Negotiating with a modern Colombian armed group is like trying to strike a corporate merger with a decentralized cartel of independent contractors. The state learned this lesson the hard way in regions like Catatumbo and Cauca. In the past, a directive from a central guerrilla command would filter down through the ranks with military precision. That structural cohesion is gone.

When the government opened talks with the Central General Staff (EMC)—the largest faction of FARC dissidents who refused the 2016 peace accord—it assumed it was dealing with a unified entity. It was not. The group quickly fractured into rival factions. While some fronts maintained a superficial dialogue with state negotiators, other units under different regional commanders continued to plant landmines, recruit minors, and execute indigenous leaders in the southwestern highlands. The military found its hands tied by ceasefire decrees that protected the group as a whole, even while specific factions actively expanded their criminal footprints.

The situation with the ELN followed a similarly predictable trajectory. The group has spent decades using talks as a tactical shield to rest its fighters and fortify its strongholds along the Venezuelan border. When the government refused to grant financial incentives to replace the revenue the group generates from ransom kidnappings and extortion, the ELN leadership simply walked away from the national table. By the time the state officially suspended the ceasefires after a series of deadly attacks on military garrisons, the ELN had already used the months of calm to deepen its integration into local economies.

The Rise of the Franchise Cartel

The modern criminal economy does not require a grand political narrative to survive. The Clan del Golfo, which now controls vast swaths of the Caribbean coast and the strategic Darién Gap, operates almost entirely on a franchise model. Local units pay a percentage of their earnings to a central leadership in exchange for weapons, intelligence, and the use of the organization’s feared brand name.


This structural fragmentation means that a ceasefire signed in a luxury hotel room in Havana or Caracas has zero operational relevance in the mud of the Chocó jungle. If a local commander decides that a neighboring faction is encroaching on a lucrative laboratory site, the shooting starts regardless of what the high commissioners for peace have agreed upon. The state’s insistence on treating these groups as political insurgencies rather than highly adaptive corporate syndicates has effectively paralyzed traditional law enforcement operations while giving criminal enterprises the room to formalize their control over civilian populations.

The Failure of Nationwide Demobilization

The 2016 peace agreement with the main body of the FARC succeeded because it was a traditional, top-down disarmament process. The guerrilla leadership wanted a way out of the mountains and into the halls of Congress. The current generation of warlords has no such ambition. They have seen what happened to the FARC signatories who laid down their weapons. Hundreds of those former combatants have been systematically assassinated by their former comrades or by rival gangs competing for the vacated drug routes.

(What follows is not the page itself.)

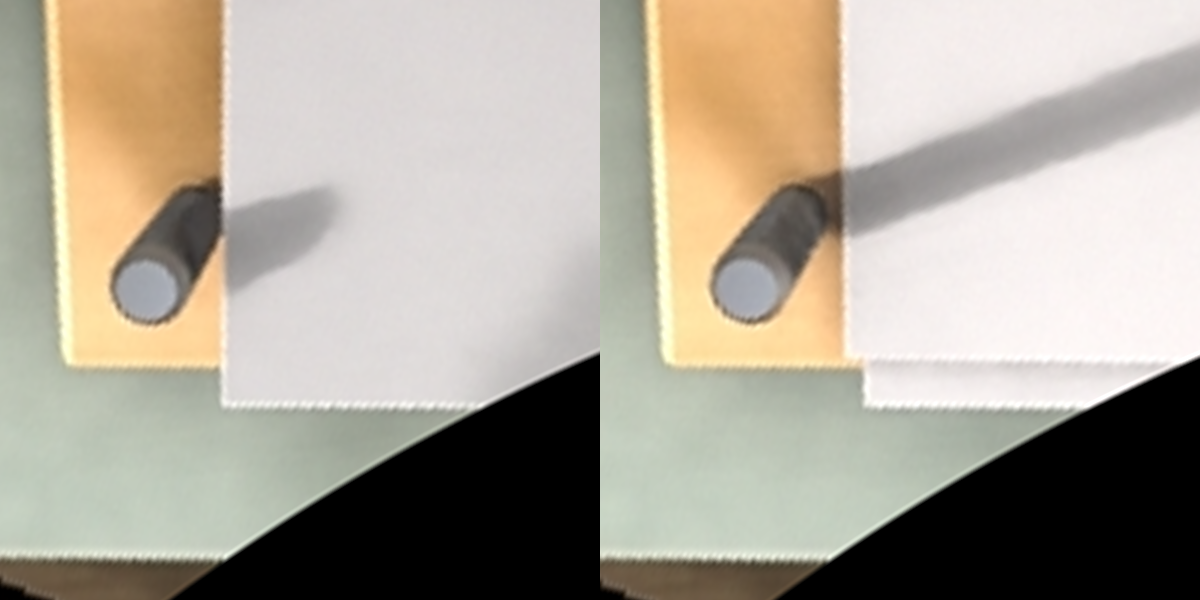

For an active commander in a rural department like Putumayo or Arauca, the economic math of demobilization makes no sense. The state offers modest stipends, agricultural training programs, and a slow, bureaucratic path toward reintegration into civil society. On the other side of the ledger, a mid-level commander can clear thousands of dollars a week by taxing the cultivation of coca leaf, managing illegal gold dredging operations, or charging human smugglers for every migrant crossing into Central America.

The Financial Realities of Criminal Governance

In the vast stretches of the country where the state exists only as a distant memory, armed groups have established their own primitive forms of governance. They pave roads, resolve property disputes, and enforce public order through brutal summary justice. This is not done out of altruism. It is a calculated investment to ensure the compliance of local communities and to prevent the infiltration of government informants.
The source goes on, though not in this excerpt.